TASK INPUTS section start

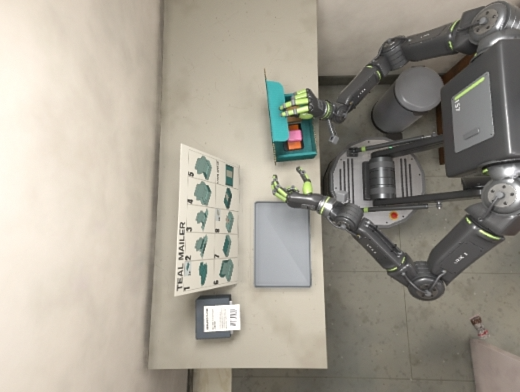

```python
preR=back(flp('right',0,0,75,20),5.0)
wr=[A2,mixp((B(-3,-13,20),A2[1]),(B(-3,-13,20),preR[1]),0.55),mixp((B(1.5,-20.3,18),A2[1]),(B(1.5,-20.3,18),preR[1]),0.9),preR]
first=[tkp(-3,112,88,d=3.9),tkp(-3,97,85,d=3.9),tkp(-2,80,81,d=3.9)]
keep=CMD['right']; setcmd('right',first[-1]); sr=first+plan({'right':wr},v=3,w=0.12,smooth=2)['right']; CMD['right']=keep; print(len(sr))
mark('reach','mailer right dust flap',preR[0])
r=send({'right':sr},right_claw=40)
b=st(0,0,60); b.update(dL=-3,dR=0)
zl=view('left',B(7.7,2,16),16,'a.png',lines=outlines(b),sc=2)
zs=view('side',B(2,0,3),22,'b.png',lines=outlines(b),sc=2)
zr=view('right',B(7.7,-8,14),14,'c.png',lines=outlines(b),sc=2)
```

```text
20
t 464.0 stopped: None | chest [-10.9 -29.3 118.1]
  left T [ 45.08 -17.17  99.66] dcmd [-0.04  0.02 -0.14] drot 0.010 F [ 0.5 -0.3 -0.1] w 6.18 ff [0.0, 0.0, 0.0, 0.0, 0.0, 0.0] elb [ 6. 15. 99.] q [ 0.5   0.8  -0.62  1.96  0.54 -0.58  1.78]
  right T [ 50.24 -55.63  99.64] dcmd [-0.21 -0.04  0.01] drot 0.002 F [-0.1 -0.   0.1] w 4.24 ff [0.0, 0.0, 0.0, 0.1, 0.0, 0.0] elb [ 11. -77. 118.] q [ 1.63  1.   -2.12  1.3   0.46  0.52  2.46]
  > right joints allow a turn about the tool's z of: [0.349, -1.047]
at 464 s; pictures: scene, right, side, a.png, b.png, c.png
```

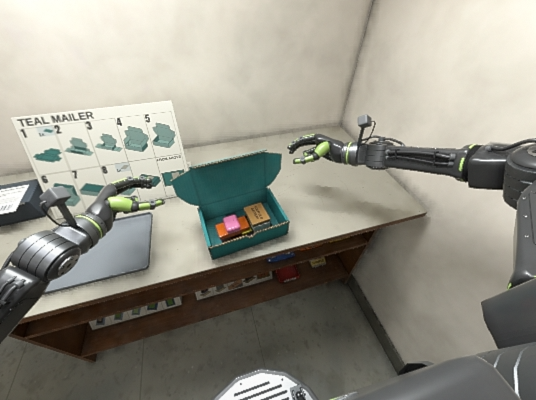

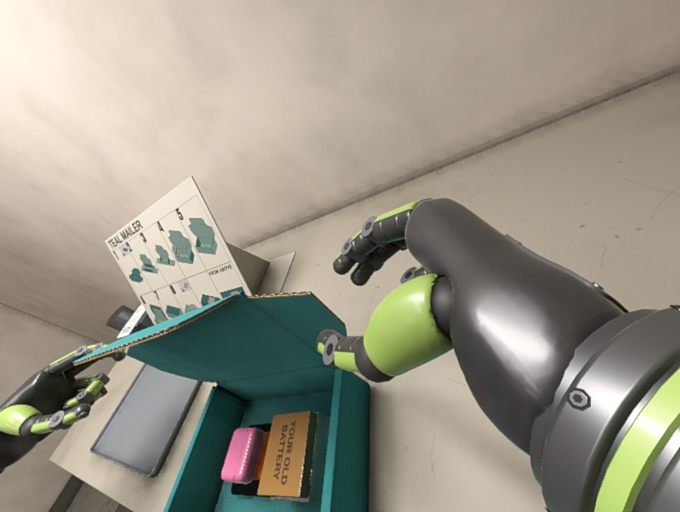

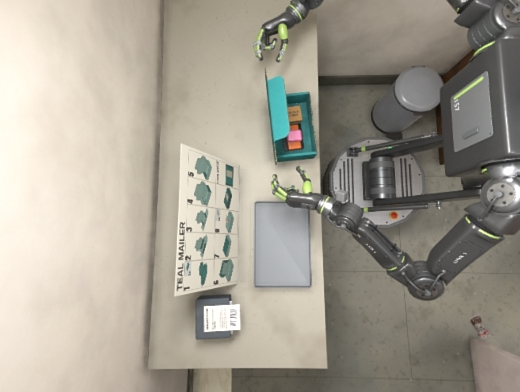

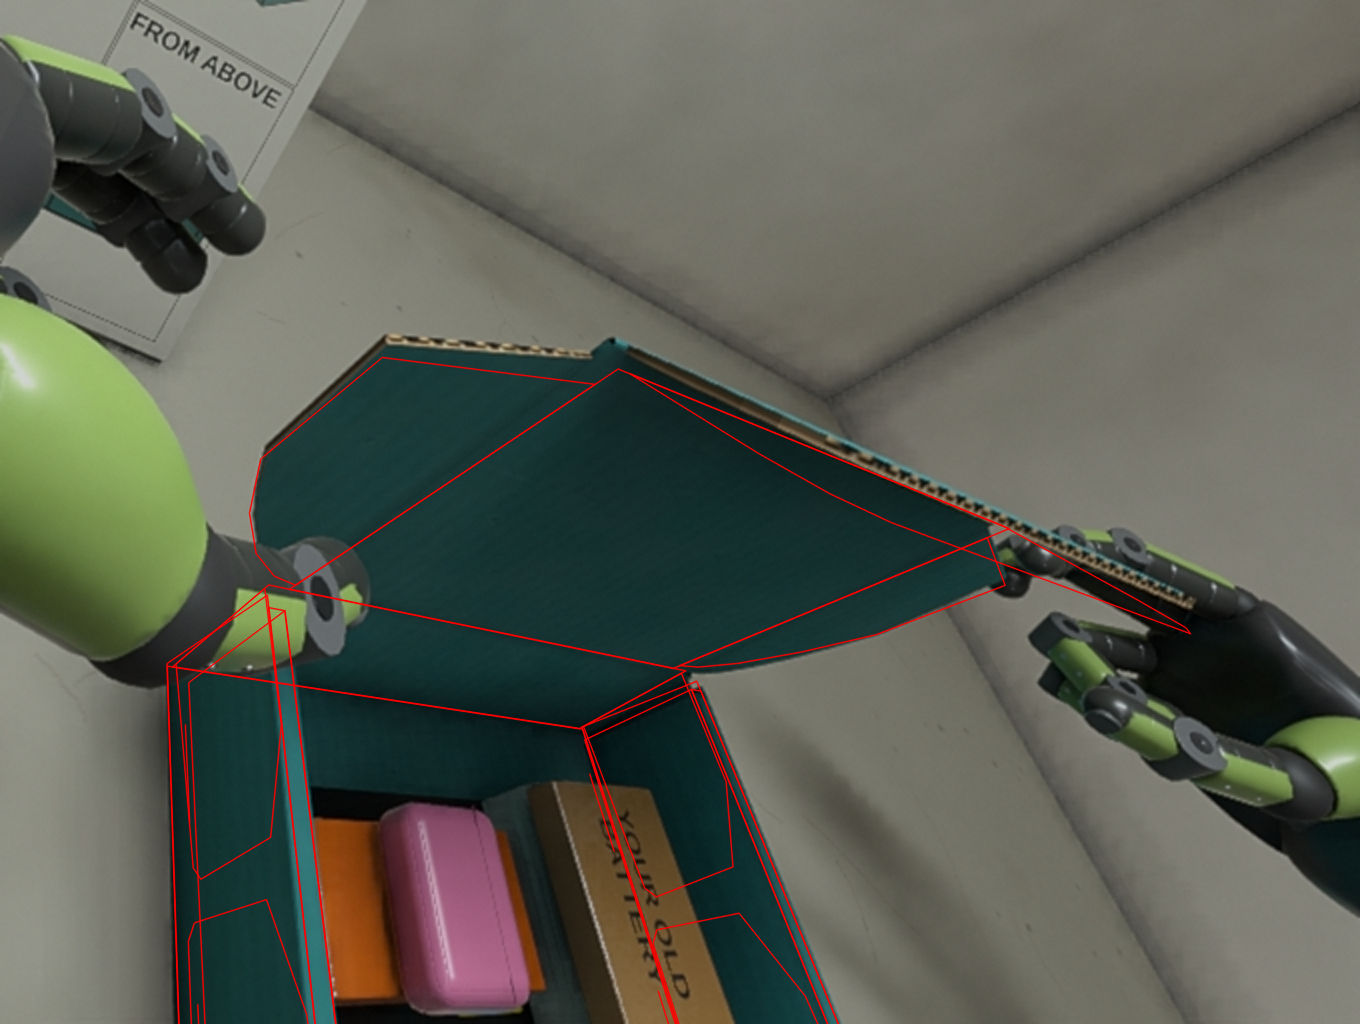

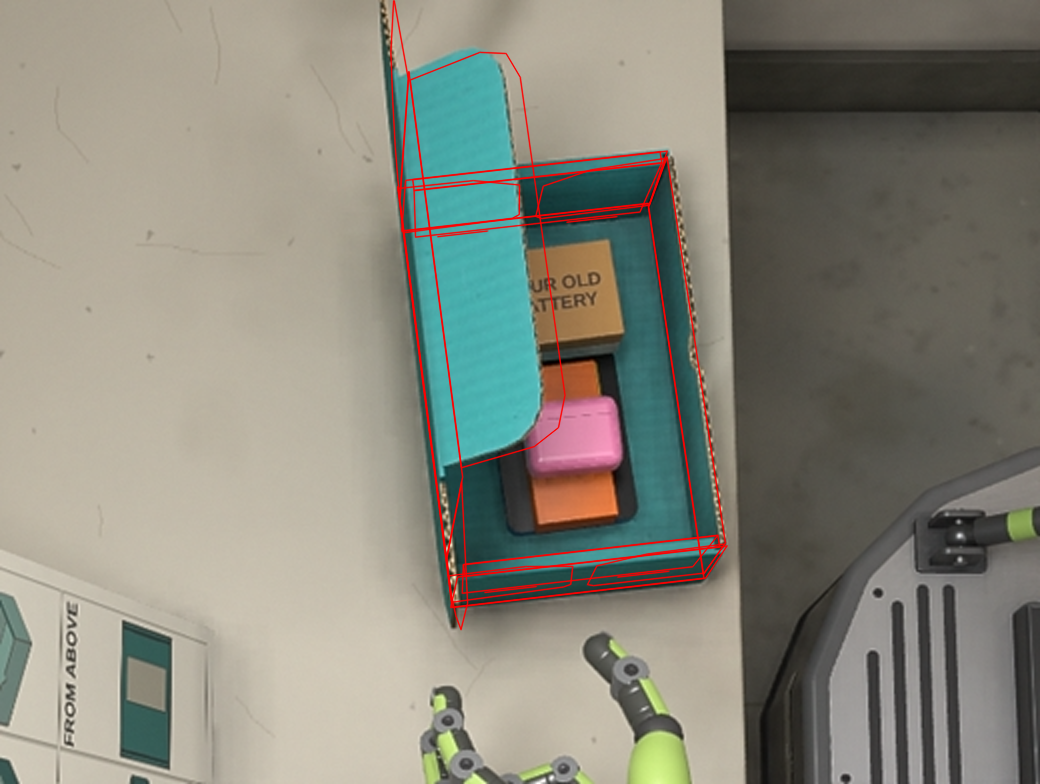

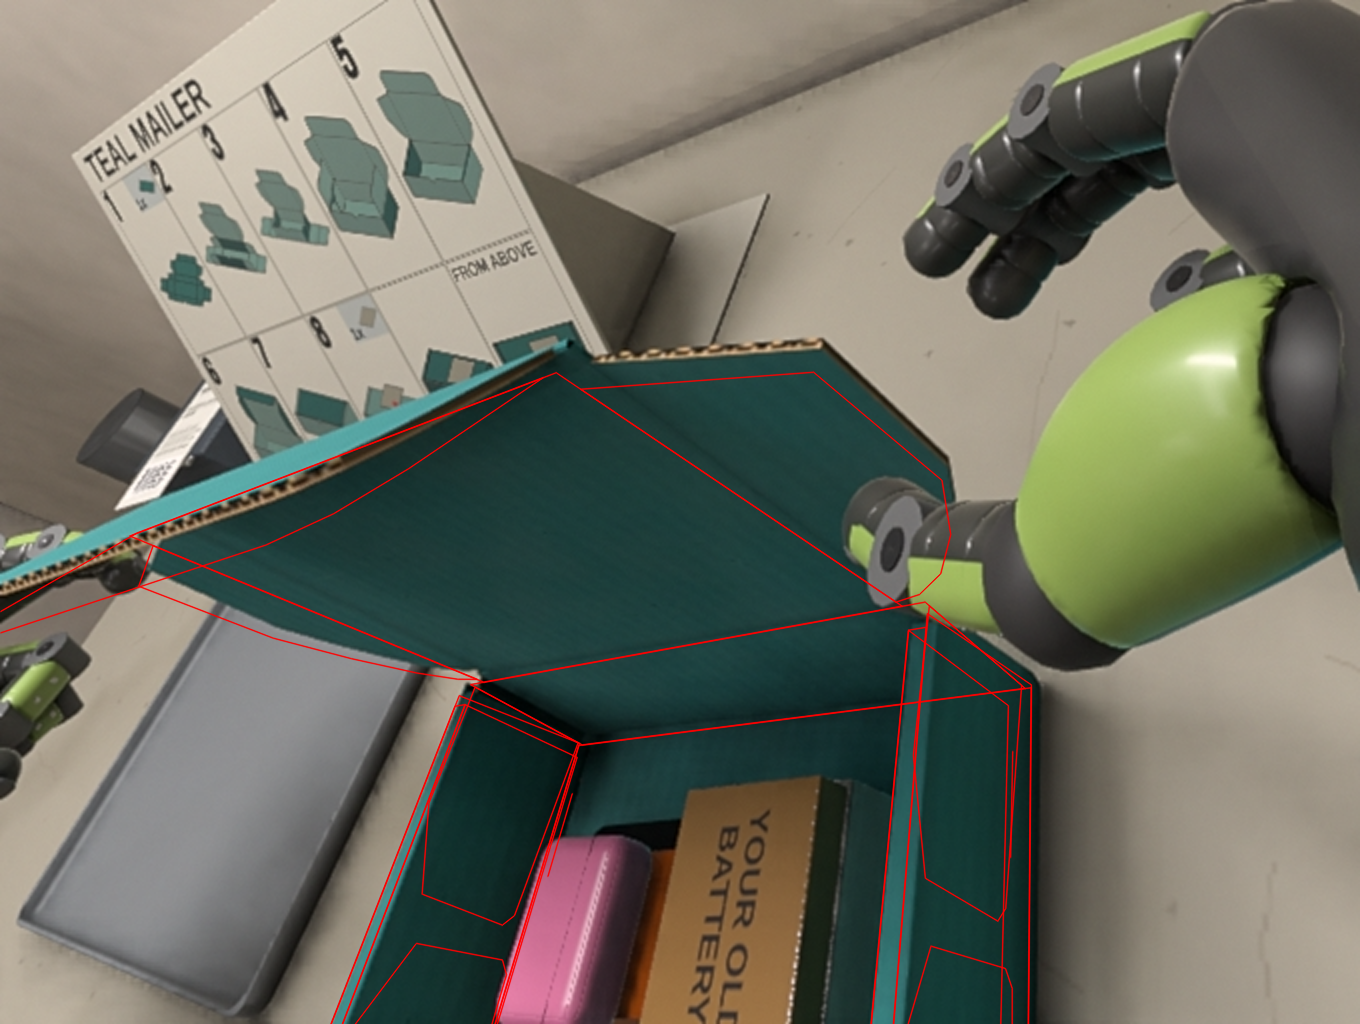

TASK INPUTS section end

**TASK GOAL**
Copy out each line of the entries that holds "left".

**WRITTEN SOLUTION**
zl=view('left',B(7.7,2,16),16,'a.png',lines=outlines(b),sc=2)
  left T [ 45.08 -17.17  99.66] dcmd [-0.04  0.02 -0.14] drot 0.010 F [ 0.5 -0.3 -0.1] w 6.18 ff [0.0, 0.0, 0.0, 0.0, 0.0, 0.0] elb [ 6. 15. 99.] q [ 0.5   0.8  -0.62  1.96  0.54 -0.58  1.78]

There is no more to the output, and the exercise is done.